We will not put detainees or our operations at risk by discussing the possibility of transfers or releases before they take place.

On the same day, Ali Sadiq, an official of the Sudanese Foreign Ministry, stated:

Last month, we received a memorandum from the US administration to the effect that they are considering Al Hajj's case and will hand down a final decision this month ... Based on this memo, we confirmed to the US administration in writing that Sami al-Hajj is an average Sudanese citizen with no extreme religious affiliations, he practices the religion like all other Sudanese citizens, and that in case he is released he will under no circumstances pose any threat to US security.

Sami Al Hajj was released on 1 May 2008 from Guantanamo Bay and flown to Sudan. He arrived in the Sudanese capital Khartoum on a US military plane in the early hours of Friday, May 2. Al Jazeera showed footage of him being carried into the hospital on a stretcher, looking frail but smiling and surrounded by well-wishers.

== After Guantánamo Bay ==
Upon release, al-Hajj announced his intention to sue George W Bush and other leaders involved in his detention at Guantanamo Bay. He co-founded the Guantánamo Justice Centre as part of these efforts. In a later interview, he claimed that the organisation received no external support.

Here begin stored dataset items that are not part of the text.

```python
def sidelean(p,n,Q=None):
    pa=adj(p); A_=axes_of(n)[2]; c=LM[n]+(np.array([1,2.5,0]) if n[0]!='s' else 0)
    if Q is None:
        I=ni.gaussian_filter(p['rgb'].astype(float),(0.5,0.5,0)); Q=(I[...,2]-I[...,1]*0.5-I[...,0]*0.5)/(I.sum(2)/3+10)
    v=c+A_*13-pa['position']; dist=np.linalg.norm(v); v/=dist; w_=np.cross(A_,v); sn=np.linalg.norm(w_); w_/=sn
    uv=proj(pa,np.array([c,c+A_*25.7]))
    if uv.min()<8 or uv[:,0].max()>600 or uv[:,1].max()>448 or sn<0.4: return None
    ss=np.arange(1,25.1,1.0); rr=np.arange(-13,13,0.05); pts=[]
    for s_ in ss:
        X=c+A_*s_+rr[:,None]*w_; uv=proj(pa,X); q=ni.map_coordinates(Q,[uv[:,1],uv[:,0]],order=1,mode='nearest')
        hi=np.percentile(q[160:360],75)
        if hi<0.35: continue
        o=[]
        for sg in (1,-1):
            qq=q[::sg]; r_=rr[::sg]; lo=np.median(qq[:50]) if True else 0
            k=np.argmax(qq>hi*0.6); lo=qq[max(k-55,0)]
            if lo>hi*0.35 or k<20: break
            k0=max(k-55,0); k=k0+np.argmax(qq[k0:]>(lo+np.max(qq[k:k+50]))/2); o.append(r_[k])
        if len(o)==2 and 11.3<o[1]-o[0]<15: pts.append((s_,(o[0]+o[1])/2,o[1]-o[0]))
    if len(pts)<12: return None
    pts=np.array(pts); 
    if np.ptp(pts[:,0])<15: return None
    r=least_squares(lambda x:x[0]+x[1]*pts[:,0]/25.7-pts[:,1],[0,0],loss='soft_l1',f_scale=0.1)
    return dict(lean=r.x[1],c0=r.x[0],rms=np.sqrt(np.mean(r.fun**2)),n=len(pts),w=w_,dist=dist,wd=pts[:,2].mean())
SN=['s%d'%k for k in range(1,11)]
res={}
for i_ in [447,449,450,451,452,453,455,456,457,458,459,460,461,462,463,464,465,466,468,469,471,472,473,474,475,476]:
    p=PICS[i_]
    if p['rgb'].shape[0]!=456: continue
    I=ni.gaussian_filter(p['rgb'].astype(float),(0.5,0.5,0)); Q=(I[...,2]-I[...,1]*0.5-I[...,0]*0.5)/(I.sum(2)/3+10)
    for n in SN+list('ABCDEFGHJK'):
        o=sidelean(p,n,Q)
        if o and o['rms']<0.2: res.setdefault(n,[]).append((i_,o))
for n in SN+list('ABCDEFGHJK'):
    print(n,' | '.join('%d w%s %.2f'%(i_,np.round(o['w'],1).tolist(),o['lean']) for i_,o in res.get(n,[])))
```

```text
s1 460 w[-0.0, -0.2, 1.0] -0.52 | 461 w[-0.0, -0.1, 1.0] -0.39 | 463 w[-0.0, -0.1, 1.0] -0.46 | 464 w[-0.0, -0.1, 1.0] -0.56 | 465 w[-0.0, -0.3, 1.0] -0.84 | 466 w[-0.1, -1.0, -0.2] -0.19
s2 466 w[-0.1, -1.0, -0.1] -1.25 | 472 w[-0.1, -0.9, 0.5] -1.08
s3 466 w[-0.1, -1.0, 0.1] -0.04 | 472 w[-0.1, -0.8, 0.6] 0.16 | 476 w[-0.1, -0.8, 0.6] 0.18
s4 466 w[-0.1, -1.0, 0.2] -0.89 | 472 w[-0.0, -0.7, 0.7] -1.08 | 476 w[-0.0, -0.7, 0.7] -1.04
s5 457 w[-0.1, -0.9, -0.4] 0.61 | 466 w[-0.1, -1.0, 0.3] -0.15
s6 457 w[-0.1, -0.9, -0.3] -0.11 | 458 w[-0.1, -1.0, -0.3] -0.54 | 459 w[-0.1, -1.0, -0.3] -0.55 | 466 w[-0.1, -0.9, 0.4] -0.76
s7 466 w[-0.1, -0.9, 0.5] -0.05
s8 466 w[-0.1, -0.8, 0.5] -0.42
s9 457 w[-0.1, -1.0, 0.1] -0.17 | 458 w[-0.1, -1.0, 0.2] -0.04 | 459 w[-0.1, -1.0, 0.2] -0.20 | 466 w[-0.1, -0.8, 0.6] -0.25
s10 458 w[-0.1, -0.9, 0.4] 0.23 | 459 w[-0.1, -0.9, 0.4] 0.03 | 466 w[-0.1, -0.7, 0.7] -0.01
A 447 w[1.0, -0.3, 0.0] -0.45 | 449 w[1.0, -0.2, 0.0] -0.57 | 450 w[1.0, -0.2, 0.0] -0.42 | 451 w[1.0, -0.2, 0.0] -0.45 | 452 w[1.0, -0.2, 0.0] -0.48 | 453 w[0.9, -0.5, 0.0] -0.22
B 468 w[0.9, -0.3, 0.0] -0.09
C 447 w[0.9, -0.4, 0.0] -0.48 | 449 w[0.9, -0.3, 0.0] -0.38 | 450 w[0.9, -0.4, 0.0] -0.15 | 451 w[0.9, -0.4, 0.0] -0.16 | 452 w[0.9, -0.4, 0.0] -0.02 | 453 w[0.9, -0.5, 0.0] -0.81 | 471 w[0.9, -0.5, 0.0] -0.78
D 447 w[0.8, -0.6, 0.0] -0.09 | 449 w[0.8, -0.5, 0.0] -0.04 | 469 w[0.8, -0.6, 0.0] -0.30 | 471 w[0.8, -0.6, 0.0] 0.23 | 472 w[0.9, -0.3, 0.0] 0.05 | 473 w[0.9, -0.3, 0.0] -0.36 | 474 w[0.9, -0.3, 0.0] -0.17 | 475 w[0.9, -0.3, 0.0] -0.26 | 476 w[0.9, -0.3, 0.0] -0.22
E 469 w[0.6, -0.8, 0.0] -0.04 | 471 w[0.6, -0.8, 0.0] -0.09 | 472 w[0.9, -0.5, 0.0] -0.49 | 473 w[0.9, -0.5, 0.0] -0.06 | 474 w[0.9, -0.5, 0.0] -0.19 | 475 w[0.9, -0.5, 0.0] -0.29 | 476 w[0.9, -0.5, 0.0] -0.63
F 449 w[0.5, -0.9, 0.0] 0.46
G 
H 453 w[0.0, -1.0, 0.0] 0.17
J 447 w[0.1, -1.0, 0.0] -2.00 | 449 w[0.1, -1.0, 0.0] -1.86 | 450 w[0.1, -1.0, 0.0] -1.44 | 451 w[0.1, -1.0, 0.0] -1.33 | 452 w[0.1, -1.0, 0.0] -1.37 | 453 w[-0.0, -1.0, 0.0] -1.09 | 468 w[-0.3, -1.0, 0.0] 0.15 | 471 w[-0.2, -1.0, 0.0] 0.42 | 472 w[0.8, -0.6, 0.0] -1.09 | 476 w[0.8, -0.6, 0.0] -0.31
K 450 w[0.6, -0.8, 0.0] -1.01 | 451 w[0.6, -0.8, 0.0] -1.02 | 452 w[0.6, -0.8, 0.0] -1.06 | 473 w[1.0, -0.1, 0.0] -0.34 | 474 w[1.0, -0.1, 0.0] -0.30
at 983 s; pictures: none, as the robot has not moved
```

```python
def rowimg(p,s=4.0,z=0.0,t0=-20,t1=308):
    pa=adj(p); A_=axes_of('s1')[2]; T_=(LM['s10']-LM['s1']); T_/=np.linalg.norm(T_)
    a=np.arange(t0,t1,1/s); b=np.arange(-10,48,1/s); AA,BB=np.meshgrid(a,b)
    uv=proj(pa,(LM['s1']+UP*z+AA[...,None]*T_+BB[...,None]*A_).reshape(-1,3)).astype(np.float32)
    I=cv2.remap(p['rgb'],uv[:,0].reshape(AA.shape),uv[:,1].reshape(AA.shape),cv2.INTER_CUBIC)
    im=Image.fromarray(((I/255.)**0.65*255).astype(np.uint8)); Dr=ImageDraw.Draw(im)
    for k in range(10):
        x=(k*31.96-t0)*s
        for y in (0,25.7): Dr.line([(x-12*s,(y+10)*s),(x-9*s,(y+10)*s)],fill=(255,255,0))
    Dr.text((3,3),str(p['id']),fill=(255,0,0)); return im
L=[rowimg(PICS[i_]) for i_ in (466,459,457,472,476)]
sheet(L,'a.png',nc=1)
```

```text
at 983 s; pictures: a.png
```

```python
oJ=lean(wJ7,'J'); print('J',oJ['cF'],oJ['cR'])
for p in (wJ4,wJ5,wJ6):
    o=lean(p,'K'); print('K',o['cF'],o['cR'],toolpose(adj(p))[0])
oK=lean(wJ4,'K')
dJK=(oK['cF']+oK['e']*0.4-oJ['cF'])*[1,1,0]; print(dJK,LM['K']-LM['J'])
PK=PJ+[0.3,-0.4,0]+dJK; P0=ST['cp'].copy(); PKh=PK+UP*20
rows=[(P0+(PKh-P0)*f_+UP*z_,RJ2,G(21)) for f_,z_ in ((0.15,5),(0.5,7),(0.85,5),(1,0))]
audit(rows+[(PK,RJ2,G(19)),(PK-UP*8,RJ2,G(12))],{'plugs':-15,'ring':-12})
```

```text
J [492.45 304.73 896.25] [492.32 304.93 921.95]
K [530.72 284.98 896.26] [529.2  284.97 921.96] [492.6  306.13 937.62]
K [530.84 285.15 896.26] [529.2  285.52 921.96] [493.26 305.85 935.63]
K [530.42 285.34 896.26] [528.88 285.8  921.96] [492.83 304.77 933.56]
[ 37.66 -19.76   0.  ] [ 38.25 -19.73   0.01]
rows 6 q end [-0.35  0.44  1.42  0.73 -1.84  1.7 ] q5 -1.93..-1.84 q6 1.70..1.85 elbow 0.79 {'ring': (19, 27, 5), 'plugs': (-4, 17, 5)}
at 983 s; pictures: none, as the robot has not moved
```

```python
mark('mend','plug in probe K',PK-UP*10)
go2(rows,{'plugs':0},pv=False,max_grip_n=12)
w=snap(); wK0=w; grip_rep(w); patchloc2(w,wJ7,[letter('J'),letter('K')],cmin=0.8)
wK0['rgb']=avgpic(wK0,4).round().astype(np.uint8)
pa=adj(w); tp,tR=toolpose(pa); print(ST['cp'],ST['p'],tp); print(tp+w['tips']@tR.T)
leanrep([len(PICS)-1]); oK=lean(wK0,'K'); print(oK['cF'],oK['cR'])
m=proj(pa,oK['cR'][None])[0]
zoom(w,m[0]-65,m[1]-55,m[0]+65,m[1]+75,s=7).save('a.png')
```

He returned to work for Al Jazeera after his release, leading a new section covering civil liberties and human rights.

==Open letter to President Biden==

On January 29, 2021, the New York Review of Books published an open letter from al-Hajj, and six other individuals who were formerly held in Guantanamo, to newly inaugurated President Biden, appealing to him to close the detention camp.